Kevin Kuenster
- Michael Hanna
- 7 days ago
- 3 min read
Updated: 5 days ago

Kevin Kuenster is a figurative magical realism painter who has exhibited throughout the United States and internationally in Italy as well as Canada. Recent exhibitions include Art in the Berkshires in Lenox, Massachusetts, DAMA Gallery in Los Angeles, Musonium Gallery in Palm Springs, California, Garrison Art Center in New York, The Musonium Gallery in Tampa, and ARC Gallery in San Francisco. Kevin describes his paintings by mentioning how “animals frequently appear in my work, not as mere companions but as mirrors reflecting the parts of ourselves we try to ignore: our primal instincts, our yearnings, and our connection to nature, which we often overlook or dismiss. Through these characters and their symbolic ears, I address the irony of human existence—our attempts to rise above the natural world while never truly being separate from the environment. The characters are rendered in detailed, expressive forms which capture both their humor and fragility, creating a tension between the ridiculous and the poignant”.

Reminiscent of David Lynch films, the viewer may notice conceptual figures who are either morbid or a therianthrope, a construct much like a mythological chimera fusing multiple organisms into one being. Kevin’s characters may remind the viewer of the Mystery Man from Lynch’s film Lost Highway or the enigmatic rabbit-people sitcoms on the television set portrayed in another Lynch film, Inland Empire. These contemporary mythological individuals which Kevin has constructed remain cold and distant from each other and especially towards the viewer. The spectator can observe the eyes of the figures wandering off into the distance, as if they are zoning out and losing consciousness, as opposed to peering into each other or at the audience.

Ranging from fawns to rabbits, the various characters within the paintings often contain rabbit ears, growing antlers, or even have the face and head of a deer or rabbit. Often dazed, confused, and distant combined with a naturalistic yet colorful palette, the paintings reveal a contemporary reaction to lack of connection between individuals due to social constructs as well as technology.
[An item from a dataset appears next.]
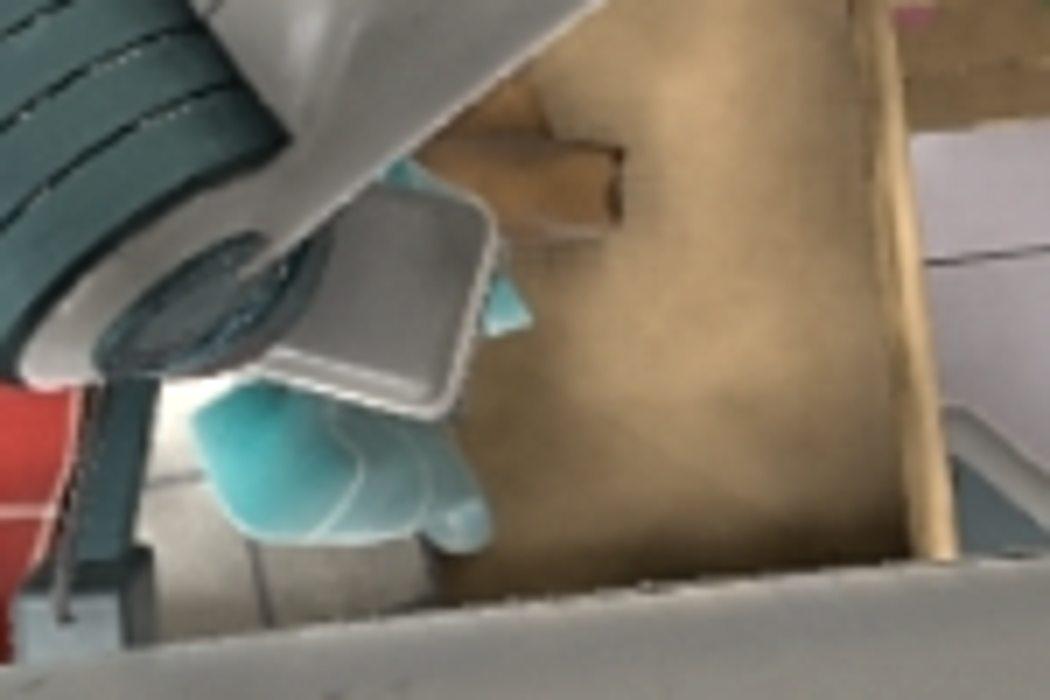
Sometimes wild animals will be frolicing in interiors within the compositions and will behave as a form of symbolism, perhaps referring to a containment or even destruction of nature by human impact.

Herido de amor, coronado de éxtasis (Wounded by love, crowned with ecstasy) (pictured above) portrays a young woman in what appears to be a form of a taxidermy during her last moments of agony as she became hunted down. She has deer antlers growing from her head and she stands nude with injuries by arrows. Her legs appear to be cut off as if she were a taxidermal sculpture yet she bleeds out as if she were still alive. The morbidity of the painting may remind the viewer of concepts contained within the film Freaks from the 1930's, a film which in turn inspired David Lynch as a filmmaker.
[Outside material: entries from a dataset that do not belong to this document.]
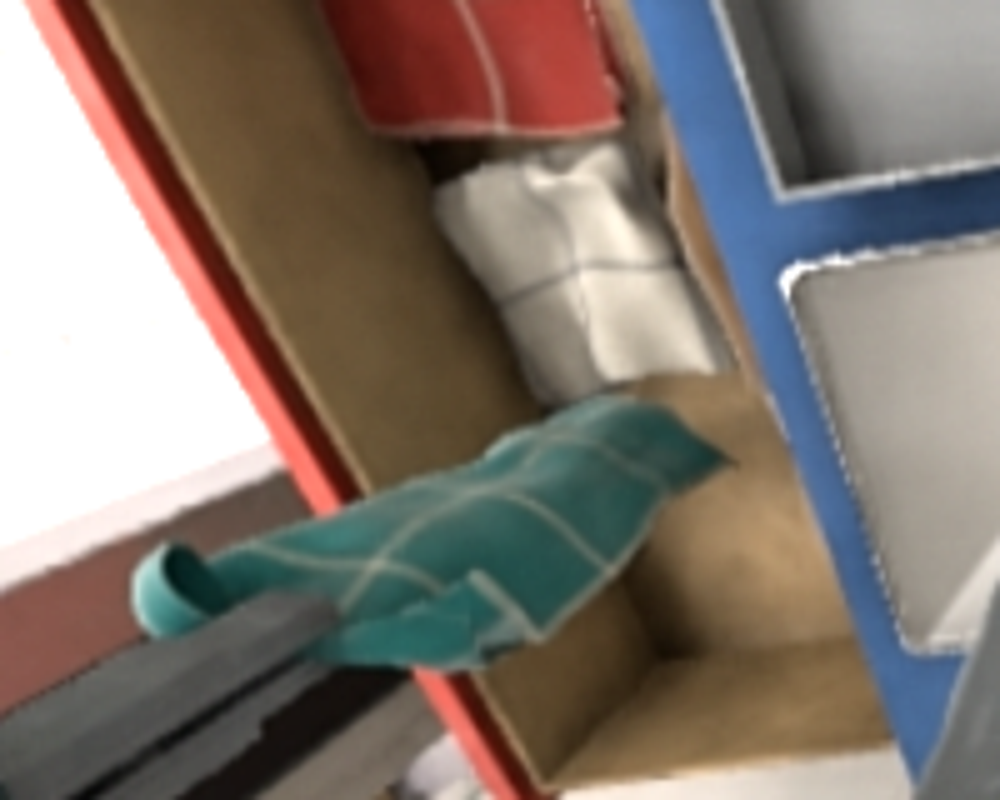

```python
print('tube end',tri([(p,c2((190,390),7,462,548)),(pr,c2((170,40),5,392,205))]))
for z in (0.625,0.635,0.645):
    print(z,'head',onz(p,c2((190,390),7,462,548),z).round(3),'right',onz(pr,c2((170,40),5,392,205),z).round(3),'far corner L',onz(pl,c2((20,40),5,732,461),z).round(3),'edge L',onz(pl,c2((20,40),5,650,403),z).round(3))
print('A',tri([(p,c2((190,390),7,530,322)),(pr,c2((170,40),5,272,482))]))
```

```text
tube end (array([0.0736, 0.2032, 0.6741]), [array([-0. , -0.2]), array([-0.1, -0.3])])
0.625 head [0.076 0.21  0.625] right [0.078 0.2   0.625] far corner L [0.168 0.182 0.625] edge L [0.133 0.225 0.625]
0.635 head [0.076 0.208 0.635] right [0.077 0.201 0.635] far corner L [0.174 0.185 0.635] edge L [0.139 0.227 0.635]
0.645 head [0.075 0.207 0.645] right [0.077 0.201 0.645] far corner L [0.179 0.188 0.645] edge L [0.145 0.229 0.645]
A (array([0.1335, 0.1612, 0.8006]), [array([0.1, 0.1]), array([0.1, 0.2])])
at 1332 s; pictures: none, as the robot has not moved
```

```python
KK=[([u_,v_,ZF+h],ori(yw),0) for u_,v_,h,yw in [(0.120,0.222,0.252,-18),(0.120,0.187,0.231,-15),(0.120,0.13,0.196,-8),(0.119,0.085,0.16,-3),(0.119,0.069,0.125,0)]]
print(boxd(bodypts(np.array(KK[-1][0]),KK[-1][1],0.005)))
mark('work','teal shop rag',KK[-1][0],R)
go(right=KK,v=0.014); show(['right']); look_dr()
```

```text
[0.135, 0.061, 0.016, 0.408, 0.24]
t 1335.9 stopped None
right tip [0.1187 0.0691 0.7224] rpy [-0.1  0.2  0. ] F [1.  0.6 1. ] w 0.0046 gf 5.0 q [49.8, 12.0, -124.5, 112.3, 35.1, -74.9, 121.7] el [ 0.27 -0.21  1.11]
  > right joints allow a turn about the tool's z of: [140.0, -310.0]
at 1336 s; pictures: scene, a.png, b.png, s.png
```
Kevin Kuenster combines the refined with the macabre. His disturbing paintings with their sense of morbidity ranging from suggesting bestiality, decapitation, torture, or murder convey an interpretation of a tormented contemporary world bent on social distance and violence. Kevin Kuenster reveals the darkest parts of human psychology, especially in the context of contemporary social discourse. The paintings contain a primal instinct followed by the refinement of technique and quaint interiors which contain a wild, raw nature as well as an absurdity contained through the concepts and subject matter. Kevin Kuenster displays a grand sense of vulgarity and debauchery on a scale and nuance seldom seen throughout the ages since the time of 17th century Flemish painter Peter Paul Rubens.